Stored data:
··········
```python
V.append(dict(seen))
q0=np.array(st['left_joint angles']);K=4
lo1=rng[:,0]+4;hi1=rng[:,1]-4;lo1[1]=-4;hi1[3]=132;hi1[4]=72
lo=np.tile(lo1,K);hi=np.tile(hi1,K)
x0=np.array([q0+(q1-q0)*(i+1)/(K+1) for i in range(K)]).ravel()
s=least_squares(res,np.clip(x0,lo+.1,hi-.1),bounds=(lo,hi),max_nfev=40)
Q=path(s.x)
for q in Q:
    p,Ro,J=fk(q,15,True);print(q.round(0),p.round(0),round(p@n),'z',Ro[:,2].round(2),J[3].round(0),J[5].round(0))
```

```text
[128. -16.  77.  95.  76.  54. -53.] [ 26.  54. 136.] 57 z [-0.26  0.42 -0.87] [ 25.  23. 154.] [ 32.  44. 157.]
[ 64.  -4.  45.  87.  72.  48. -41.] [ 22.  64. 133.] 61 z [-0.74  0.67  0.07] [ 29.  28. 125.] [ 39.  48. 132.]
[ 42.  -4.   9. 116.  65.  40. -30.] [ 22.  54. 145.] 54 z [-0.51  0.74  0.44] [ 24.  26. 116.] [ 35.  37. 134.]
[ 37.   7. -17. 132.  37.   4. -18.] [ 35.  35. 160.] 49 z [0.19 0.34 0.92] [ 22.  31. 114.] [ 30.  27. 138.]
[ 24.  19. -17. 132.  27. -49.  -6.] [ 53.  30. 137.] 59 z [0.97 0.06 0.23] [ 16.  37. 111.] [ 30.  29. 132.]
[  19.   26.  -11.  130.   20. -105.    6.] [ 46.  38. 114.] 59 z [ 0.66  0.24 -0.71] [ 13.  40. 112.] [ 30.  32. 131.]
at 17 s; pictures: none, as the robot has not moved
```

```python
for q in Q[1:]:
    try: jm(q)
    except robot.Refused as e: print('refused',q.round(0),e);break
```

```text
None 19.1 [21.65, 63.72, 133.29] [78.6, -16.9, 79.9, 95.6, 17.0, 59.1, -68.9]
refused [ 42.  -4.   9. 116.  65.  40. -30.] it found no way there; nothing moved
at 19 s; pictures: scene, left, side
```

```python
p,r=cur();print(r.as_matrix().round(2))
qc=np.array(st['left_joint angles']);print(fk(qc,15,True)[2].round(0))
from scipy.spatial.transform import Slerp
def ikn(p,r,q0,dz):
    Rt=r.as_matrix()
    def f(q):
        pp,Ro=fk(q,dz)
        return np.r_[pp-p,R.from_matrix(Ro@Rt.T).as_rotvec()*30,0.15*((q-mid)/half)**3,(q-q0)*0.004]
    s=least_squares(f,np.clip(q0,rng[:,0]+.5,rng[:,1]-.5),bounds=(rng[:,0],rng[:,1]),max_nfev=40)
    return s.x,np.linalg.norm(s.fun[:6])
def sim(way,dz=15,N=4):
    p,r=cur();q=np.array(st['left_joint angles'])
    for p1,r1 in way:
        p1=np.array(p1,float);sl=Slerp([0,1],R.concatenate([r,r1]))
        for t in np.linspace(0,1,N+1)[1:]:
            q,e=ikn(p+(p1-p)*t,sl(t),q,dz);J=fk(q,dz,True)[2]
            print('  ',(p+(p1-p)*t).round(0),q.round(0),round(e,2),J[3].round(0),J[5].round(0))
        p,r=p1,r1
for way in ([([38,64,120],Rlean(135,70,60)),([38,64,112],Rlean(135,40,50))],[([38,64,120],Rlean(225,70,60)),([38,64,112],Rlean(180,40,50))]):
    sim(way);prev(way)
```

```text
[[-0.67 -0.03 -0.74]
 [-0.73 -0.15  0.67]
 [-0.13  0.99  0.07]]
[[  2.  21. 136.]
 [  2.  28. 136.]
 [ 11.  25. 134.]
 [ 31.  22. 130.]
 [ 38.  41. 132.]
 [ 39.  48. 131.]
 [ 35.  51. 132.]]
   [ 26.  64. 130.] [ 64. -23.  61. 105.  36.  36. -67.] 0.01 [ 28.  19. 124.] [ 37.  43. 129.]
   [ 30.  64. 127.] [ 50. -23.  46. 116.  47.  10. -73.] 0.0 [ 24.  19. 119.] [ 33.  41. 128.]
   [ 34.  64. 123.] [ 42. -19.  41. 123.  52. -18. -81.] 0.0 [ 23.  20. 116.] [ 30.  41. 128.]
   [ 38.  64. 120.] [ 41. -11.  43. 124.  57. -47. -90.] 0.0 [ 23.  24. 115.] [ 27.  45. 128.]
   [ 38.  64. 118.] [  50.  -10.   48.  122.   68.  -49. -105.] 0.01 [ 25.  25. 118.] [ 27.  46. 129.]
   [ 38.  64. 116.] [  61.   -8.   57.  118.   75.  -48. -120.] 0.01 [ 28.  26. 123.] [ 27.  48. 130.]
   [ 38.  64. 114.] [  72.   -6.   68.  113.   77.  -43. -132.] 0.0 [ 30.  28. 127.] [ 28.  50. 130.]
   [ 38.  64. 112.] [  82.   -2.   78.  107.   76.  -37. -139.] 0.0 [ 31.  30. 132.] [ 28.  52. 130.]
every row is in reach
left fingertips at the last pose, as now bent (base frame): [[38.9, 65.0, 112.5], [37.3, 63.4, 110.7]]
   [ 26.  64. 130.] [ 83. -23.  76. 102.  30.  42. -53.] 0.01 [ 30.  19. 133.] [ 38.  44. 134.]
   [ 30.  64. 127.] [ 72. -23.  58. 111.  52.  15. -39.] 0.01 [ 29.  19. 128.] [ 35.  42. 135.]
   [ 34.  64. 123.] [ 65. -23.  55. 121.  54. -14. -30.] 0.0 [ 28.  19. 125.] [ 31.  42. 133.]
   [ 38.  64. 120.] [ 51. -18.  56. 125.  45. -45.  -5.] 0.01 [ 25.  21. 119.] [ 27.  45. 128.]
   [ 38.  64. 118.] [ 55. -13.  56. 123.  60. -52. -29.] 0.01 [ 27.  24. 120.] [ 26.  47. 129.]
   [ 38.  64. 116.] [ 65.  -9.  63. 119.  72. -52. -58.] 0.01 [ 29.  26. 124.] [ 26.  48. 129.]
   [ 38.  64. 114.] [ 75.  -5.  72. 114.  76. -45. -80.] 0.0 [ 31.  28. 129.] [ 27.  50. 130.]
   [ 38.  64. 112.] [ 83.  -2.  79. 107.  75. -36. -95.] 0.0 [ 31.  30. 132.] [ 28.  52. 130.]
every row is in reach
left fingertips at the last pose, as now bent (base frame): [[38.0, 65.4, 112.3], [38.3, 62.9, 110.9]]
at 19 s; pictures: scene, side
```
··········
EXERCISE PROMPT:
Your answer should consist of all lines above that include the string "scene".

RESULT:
at 19 s; pictures: scene, left, side
at 19 s; pictures: scene, side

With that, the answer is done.